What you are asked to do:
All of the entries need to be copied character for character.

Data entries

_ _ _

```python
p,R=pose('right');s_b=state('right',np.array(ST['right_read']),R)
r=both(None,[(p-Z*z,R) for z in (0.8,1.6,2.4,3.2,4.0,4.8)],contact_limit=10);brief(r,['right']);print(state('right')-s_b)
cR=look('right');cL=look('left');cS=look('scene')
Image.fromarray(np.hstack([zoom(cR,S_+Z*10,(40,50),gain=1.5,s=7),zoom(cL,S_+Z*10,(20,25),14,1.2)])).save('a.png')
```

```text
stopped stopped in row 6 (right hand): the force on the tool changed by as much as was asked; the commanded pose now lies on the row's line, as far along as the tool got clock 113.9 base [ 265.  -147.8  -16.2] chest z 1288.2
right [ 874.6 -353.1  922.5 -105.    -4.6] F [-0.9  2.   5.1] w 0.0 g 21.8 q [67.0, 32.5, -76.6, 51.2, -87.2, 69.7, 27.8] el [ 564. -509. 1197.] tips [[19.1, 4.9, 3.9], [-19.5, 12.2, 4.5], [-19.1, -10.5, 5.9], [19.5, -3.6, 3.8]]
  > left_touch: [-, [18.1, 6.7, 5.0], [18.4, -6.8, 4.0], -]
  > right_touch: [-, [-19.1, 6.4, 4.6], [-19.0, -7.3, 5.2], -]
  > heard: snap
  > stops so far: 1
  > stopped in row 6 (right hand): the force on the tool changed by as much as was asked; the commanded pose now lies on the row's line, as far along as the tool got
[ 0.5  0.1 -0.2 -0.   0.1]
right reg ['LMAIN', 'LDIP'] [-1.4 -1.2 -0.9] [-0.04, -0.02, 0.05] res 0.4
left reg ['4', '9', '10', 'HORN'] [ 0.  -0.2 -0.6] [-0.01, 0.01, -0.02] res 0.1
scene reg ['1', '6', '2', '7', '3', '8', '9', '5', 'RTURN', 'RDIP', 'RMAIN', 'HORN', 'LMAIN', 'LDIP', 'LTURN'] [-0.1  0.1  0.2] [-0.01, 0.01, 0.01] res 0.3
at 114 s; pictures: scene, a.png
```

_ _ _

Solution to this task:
```python
p,R=pose('right');s_b=state('right',np.array(ST['right_read']),R)
r=both(None,[(p-Z*z,R) for z in (0.8,1.6,2.4,3.2,4.0,4.8)],contact_limit=10);brief(r,['right']);print(state('right')-s_b)
cR=look('right');cL=look('left');cS=look('scene')
Image.fromarray(np.hstack([zoom(cR,S_+Z*10,(40,50),gain=1.5,s=7),zoom(cL,S_+Z*10,(20,25),14,1.2)])).save('a.png')
```

```text
stopped stopped in row 6 (right hand): the force on the tool changed by as much as was asked; the commanded pose now lies on the row's line, as far along as the tool got clock 113.9 base [ 265.  -147.8  -16.2] chest z 1288.2
right [ 874.6 -353.1  922.5 -105.    -4.6] F [-0.9  2.   5.1] w 0.0 g 21.8 q [67.0, 32.5, -76.6, 51.2, -87.2, 69.7, 27.8] el [ 564. -509. 1197.] tips [[19.1, 4.9, 3.9], [-19.5, 12.2, 4.5], [-19.1, -10.5, 5.9], [19.5, -3.6, 3.8]]
  > left_touch: [-, [18.1, 6.7, 5.0], [18.4, -6.8, 4.0], -]
  > right_touch: [-, [-19.1, 6.4, 4.6], [-19.0, -7.3, 5.2], -]
  > heard: snap
  > stops so far: 1
  > stopped in row 6 (right hand): the force on the tool changed by as much as was asked; the commanded pose now lies on the row's line, as far along as the tool got
[ 0.5  0.1 -0.2 -0.   0.1]
right reg ['LMAIN', 'LDIP'] [-1.4 -1.2 -0.9] [-0.04, -0.02, 0.05] res 0.4
left reg ['4', '9', '10', 'HORN'] [ 0.  -0.2 -0.6] [-0.01, 0.01, -0.02] res 0.1
scene reg ['1', '6', '2', '7', '3', '8', '9', '5', 'RTURN', 'RDIP', 'RMAIN', 'HORN', 'LMAIN', 'LDIP', 'LTURN'] [-0.1  0.1  0.2] [-0.01, 0.01, 0.01] res 0.3
at 114 s; pictures: scene, a.png
```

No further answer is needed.